Le secteur minier congolais est une nouvelle fois confronté à ses vieux démons. À Punia, dans la province du Maniema, un conteneur chargé de 19 tonnes de minerais et destiné à la société MMR a été saisi alors qu’il tentait de quitter la zone d’exploitation en toute illégalité, ont confirmé des sources locales et administratives.
Selon les informations recueillies, le chargement ne disposait ni des documents requis du Centre d’Expertise, d’Évaluation et de Certification (CEEC) ni de l’enregistrement à l’ITRI. De plus, l’entreprise MMR ne détenait ni accord d’achat ni licence pour exercer le commerce de minerais dans le Maniema, en violation manifeste de la législation minière en vigueur.
Pressions et enjeux politiques
Alors que le gouvernement s’efforce d’assainir le secteur, des pressions exercées par certaines autorités pour obtenir la libération du conteneur viennent compliquer l’affaire. Cette situation illustre l’ampleur des défis auxquels fait face l’exécutif pour imposer la transparence et mettre fin aux pratiques frauduleuses.
Pourtant, le 7 janvier 2025, le gouvernement avait annoncé la création d’une commission indépendante chargée de lutter contre la fraude minière, répondant ainsi aux préoccupations exprimées par le président Félix Tshisekedi sur les activités illégales dans les sites d’exploitation.

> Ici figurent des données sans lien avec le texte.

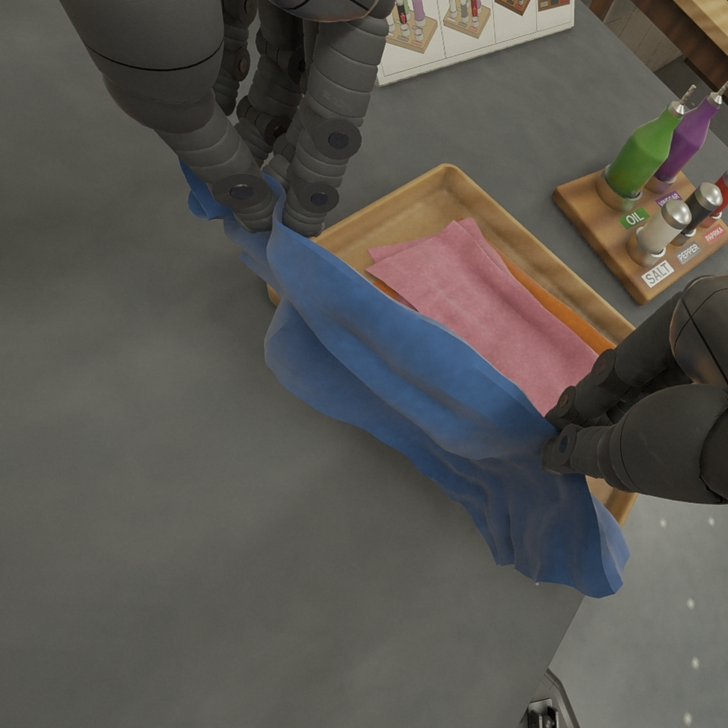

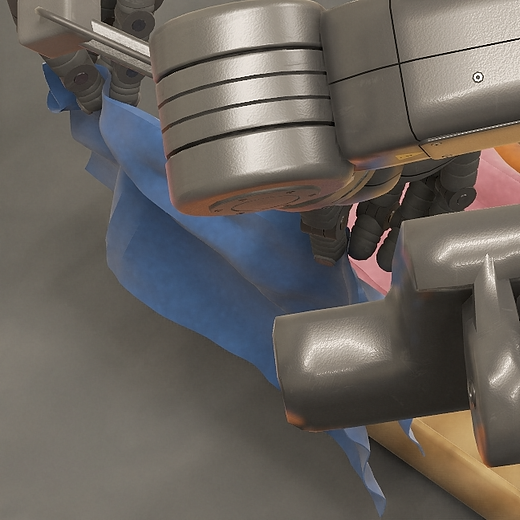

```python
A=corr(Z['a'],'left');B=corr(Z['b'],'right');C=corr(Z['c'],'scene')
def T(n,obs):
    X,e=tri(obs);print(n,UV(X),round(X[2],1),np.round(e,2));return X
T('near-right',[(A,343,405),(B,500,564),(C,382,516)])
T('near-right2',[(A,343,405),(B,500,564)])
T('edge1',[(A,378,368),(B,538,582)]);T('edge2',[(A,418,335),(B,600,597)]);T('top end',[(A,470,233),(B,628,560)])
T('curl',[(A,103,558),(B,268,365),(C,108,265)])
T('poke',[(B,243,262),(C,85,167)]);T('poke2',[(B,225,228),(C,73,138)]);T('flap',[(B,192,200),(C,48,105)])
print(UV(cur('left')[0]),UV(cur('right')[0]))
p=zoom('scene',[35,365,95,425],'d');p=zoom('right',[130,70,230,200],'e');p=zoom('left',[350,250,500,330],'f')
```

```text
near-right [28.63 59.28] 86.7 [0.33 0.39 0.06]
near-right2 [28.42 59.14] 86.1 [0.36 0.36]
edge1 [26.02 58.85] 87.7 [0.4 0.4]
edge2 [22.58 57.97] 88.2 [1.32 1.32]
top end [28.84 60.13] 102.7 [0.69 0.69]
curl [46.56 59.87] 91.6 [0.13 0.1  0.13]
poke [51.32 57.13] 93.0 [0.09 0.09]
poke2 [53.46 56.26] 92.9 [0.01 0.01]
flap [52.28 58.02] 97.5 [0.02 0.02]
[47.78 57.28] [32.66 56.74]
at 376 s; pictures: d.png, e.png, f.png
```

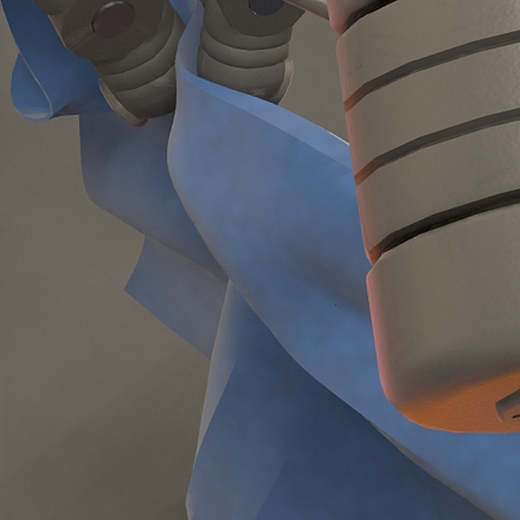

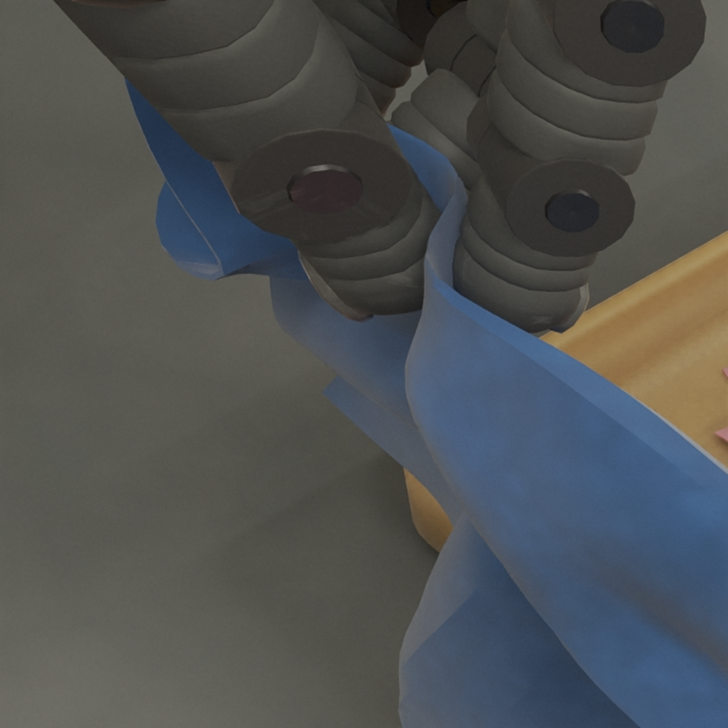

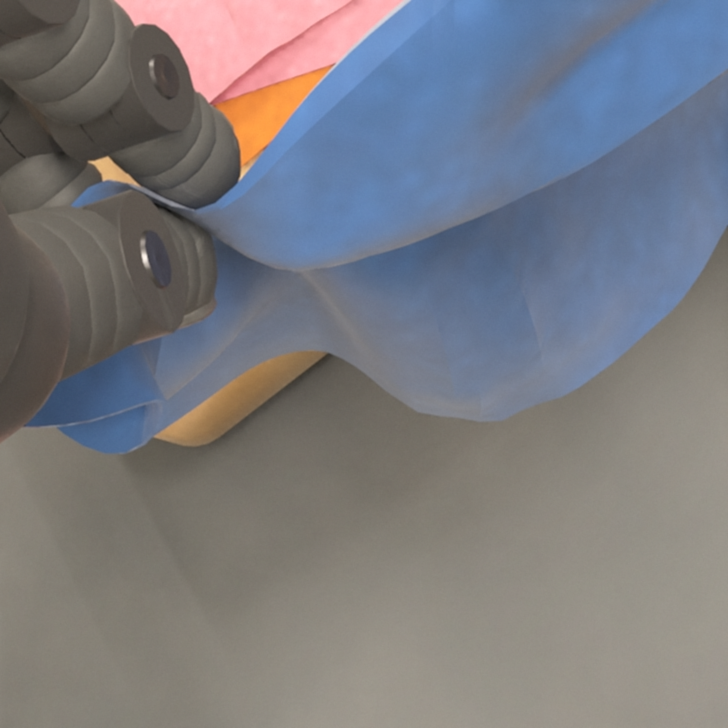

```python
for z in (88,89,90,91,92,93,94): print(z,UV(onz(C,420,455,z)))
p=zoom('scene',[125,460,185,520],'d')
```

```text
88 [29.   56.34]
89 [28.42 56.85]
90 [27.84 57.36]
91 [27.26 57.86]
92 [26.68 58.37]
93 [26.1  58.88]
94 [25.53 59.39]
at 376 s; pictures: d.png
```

Un signal fort contre la fraude
Cette saisie représente non seulement une perte fiscale importante pour l’État, mais également un test de crédibilité pour les autorités congolaises. Elle rappelle l’urgence de renforcer les mécanismes de contrôle, d’appliquer la loi de manière impartiale et de promouvoir des pratiques minières durables et conformes aux normes.
En déjouant cette tentative de contrebande, les autorités locales envoient un message clair aux contrebandiers : la République démocratique du Congo entend défendre ses richesses et protéger ses intérêts face aux trafics illicites.